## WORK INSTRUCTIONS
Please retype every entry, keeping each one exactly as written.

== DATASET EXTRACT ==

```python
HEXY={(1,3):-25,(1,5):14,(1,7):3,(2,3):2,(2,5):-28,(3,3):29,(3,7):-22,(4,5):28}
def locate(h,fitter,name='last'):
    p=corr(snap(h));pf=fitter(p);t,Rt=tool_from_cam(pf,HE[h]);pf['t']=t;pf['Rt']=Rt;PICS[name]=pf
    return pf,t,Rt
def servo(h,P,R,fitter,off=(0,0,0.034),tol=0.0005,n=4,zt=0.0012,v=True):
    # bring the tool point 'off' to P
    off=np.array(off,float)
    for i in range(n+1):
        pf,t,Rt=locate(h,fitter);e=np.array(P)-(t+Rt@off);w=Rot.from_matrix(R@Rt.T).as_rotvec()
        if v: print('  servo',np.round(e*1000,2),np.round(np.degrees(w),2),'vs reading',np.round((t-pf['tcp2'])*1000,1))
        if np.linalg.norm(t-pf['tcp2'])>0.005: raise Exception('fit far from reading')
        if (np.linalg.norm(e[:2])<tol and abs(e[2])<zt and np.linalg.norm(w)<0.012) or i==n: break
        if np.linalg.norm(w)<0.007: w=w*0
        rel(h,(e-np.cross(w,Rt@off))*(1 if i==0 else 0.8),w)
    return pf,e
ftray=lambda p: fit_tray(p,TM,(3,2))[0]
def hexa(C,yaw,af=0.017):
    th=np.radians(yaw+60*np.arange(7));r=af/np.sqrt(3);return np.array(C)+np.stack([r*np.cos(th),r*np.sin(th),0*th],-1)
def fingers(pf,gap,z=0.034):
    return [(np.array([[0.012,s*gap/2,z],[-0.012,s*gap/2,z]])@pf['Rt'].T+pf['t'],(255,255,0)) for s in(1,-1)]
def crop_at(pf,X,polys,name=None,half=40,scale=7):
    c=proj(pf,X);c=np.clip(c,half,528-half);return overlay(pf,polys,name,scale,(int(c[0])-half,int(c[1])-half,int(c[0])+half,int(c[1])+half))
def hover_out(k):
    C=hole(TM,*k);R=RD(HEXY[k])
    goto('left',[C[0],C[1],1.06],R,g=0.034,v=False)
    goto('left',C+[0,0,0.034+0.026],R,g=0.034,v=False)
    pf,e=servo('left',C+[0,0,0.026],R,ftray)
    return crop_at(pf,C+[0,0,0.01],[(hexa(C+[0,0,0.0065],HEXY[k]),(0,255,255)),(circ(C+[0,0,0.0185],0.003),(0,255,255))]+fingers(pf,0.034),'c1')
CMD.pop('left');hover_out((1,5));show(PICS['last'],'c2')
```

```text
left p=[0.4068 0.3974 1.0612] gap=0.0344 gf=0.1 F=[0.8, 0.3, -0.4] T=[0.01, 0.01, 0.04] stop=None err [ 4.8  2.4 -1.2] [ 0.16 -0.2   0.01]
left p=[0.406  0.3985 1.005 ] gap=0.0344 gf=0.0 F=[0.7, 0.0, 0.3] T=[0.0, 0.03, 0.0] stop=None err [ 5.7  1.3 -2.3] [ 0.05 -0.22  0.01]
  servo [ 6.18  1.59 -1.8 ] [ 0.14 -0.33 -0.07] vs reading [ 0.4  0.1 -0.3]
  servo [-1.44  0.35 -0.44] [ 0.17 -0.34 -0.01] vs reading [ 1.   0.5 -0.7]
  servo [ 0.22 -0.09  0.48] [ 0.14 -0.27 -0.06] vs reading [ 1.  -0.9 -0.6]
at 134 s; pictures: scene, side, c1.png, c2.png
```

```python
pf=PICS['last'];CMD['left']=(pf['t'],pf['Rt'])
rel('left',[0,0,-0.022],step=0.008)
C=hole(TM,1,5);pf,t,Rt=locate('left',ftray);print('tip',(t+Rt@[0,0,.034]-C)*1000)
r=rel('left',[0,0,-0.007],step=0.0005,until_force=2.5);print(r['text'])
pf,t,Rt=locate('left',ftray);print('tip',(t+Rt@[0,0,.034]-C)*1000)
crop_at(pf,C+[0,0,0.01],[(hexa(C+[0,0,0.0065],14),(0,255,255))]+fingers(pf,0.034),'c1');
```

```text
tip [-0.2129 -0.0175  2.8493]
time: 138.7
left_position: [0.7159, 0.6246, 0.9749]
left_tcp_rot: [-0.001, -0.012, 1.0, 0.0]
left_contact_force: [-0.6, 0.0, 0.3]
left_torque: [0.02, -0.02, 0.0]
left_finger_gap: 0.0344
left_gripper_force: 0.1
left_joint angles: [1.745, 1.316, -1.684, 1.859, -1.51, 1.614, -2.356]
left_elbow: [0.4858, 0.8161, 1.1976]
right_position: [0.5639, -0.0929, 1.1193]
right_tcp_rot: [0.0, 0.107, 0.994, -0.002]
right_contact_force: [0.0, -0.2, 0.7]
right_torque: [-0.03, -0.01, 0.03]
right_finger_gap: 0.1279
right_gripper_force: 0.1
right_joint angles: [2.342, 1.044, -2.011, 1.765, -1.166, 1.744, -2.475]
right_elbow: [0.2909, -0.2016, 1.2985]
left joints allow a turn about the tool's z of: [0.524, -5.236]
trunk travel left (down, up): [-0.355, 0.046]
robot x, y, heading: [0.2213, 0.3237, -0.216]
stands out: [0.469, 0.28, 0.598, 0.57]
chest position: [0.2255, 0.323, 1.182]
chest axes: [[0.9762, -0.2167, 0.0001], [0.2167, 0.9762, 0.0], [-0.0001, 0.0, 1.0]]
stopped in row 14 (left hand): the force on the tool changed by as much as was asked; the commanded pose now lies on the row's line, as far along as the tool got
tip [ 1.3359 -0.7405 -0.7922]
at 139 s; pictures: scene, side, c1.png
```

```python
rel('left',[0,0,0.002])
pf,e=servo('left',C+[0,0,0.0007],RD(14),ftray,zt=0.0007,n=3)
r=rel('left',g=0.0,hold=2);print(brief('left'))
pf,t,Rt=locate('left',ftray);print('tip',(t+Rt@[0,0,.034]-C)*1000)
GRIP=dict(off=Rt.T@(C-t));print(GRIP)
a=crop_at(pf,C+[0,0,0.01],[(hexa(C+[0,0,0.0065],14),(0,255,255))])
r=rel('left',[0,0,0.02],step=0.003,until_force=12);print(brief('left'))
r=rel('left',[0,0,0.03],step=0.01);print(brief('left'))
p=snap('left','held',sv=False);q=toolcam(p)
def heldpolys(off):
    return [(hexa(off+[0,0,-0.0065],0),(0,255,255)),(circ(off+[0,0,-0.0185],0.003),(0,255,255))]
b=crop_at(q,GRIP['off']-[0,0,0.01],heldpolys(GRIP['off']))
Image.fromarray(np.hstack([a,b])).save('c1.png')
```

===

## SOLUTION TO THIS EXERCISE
```python
HEXY={(1,3):-25,(1,5):14,(1,7):3,(2,3):2,(2,5):-28,(3,3):29,(3,7):-22,(4,5):28}
def locate(h,fitter,name='last'):
    p=corr(snap(h));pf=fitter(p);t,Rt=tool_from_cam(pf,HE[h]);pf['t']=t;pf['Rt']=Rt;PICS[name]=pf
    return pf,t,Rt
def servo(h,P,R,fitter,off=(0,0,0.034),tol=0.0005,n=4,zt=0.0012,v=True):
    # bring the tool point 'off' to P
    off=np.array(off,float)
    for i in range(n+1):
        pf,t,Rt=locate(h,fitter);e=np.array(P)-(t+Rt@off);w=Rot.from_matrix(R@Rt.T).as_rotvec()
        if v: print('  servo',np.round(e*1000,2),np.round(np.degrees(w),2),'vs reading',np.round((t-pf['tcp2'])*1000,1))
        if np.linalg.norm(t-pf['tcp2'])>0.005: raise Exception('fit far from reading')
        if (np.linalg.norm(e[:2])<tol and abs(e[2])<zt and np.linalg.norm(w)<0.012) or i==n: break
        if np.linalg.norm(w)<0.007: w=w*0
        rel(h,(e-np.cross(w,Rt@off))*(1 if i==0 else 0.8),w)
    return pf,e
ftray=lambda p: fit_tray(p,TM,(3,2))[0]
def hexa(C,yaw,af=0.017):
    th=np.radians(yaw+60*np.arange(7));r=af/np.sqrt(3);return np.array(C)+np.stack([r*np.cos(th),r*np.sin(th),0*th],-1)
def fingers(pf,gap,z=0.034):
    return [(np.array([[0.012,s*gap/2,z],[-0.012,s*gap/2,z]])@pf['Rt'].T+pf['t'],(255,255,0)) for s in(1,-1)]
def crop_at(pf,X,polys,name=None,half=40,scale=7):
    c=proj(pf,X);c=np.clip(c,half,528-half);return overlay(pf,polys,name,scale,(int(c[0])-half,int(c[1])-half,int(c[0])+half,int(c[1])+half))
def hover_out(k):
    C=hole(TM,*k);R=RD(HEXY[k])
    goto('left',[C[0],C[1],1.06],R,g=0.034,v=False)
    goto('left',C+[0,0,0.034+0.026],R,g=0.034,v=False)
    pf,e=servo('left',C+[0,0,0.026],R,ftray)
    return crop_at(pf,C+[0,0,0.01],[(hexa(C+[0,0,0.0065],HEXY[k]),(0,255,255)),(circ(C+[0,0,0.0185],0.003),(0,255,255))]+fingers(pf,0.034),'c1')
CMD.pop('left');hover_out((1,5));show(PICS['last'],'c2')
```

```text
left p=[0.4068 0.3974 1.0612] gap=0.0344 gf=0.1 F=[0.8, 0.3, -0.4] T=[0.01, 0.01, 0.04] stop=None err [ 4.8  2.4 -1.2] [ 0.16 -0.2   0.01]
left p=[0.406  0.3985 1.005 ] gap=0.0344 gf=0.0 F=[0.7, 0.0, 0.3] T=[0.0, 0.03, 0.0] stop=None err [ 5.7  1.3 -2.3] [ 0.05 -0.22  0.01]
  servo [ 6.18  1.59 -1.8 ] [ 0.14 -0.33 -0.07] vs reading [ 0.4  0.1 -0.3]
  servo [-1.44  0.35 -0.44] [ 0.17 -0.34 -0.01] vs reading [ 1.   0.5 -0.7]
  servo [ 0.22 -0.09  0.48] [ 0.14 -0.27 -0.06] vs reading [ 1.  -0.9 -0.6]
at 134 s; pictures: scene, side, c1.png, c2.png
```

```python
pf=PICS['last'];CMD['left']=(pf['t'],pf['Rt'])
rel('left',[0,0,-0.022],step=0.008)
C=hole(TM,1,5);pf,t,Rt=locate('left',ftray);print('tip',(t+Rt@[0,0,.034]-C)*1000)
r=rel('left',[0,0,-0.007],step=0.0005,until_force=2.5);print(r['text'])
pf,t,Rt=locate('left',ftray);print('tip',(t+Rt@[0,0,.034]-C)*1000)
crop_at(pf,C+[0,0,0.01],[(hexa(C+[0,0,0.0065],14),(0,255,255))]+fingers(pf,0.034),'c1');
```

```text
tip [-0.2129 -0.0175  2.8493]
time: 138.7
left_position: [0.7159, 0.6246, 0.9749]
left_tcp_rot: [-0.001, -0.012, 1.0, 0.0]
left_contact_force: [-0.6, 0.0, 0.3]
left_torque: [0.02, -0.02, 0.0]
left_finger_gap: 0.0344
left_gripper_force: 0.1
left_joint angles: [1.745, 1.316, -1.684, 1.859, -1.51, 1.614, -2.356]
left_elbow: [0.4858, 0.8161, 1.1976]
right_position: [0.5639, -0.0929, 1.1193]
right_tcp_rot: [0.0, 0.107, 0.994, -0.002]
right_contact_force: [0.0, -0.2, 0.7]
right_torque: [-0.03, -0.01, 0.03]
right_finger_gap: 0.1279
right_gripper_force: 0.1
right_joint angles: [2.342, 1.044, -2.011, 1.765, -1.166, 1.744, -2.475]
right_elbow: [0.2909, -0.2016, 1.2985]
left joints allow a turn about the tool's z of: [0.524, -5.236]
trunk travel left (down, up): [-0.355, 0.046]
robot x, y, heading: [0.2213, 0.3237, -0.216]
stands out: [0.469, 0.28, 0.598, 0.57]
chest position: [0.2255, 0.323, 1.182]
chest axes: [[0.9762, -0.2167, 0.0001], [0.2167, 0.9762, 0.0], [-0.0001, 0.0, 1.0]]
stopped in row 14 (left hand): the force on the tool changed by as much as was asked; the commanded pose now lies on the row's line, as far along as the tool got
tip [ 1.3359 -0.7405 -0.7922]
at 139 s; pictures: scene, side, c1.png
```

```python
rel('left',[0,0,0.002])
pf,e=servo('left',C+[0,0,0.0007],RD(14),ftray,zt=0.0007,n=3)
r=rel('left',g=0.0,hold=2);print(brief('left'))
pf,t,Rt=locate('left',ftray);print('tip',(t+Rt@[0,0,.034]-C)*1000)
GRIP=dict(off=Rt.T@(C-t));print(GRIP)
a=crop_at(pf,C+[0,0,0.01],[(hexa(C+[0,0,0.0065],14),(0,255,255))])
r=rel('left',[0,0,0.02],step=0.003,until_force=12);print(brief('left'))
r=rel('left',[0,0,0.03],step=0.01);print(brief('left'))
p=snap('left','held',sv=False);q=toolcam(p)
def heldpolys(off):
    return [(hexa(off+[0,0,-0.0065],0),(0,255,255)),(circ(off+[0,0,-0.0185],0.003),(0,255,255))]
b=crop_at(q,GRIP['off']-[0,0,0.01],heldpolys(GRIP['off']))
Image.fromarray(np.hstack([a,b])).save('c1.png')
```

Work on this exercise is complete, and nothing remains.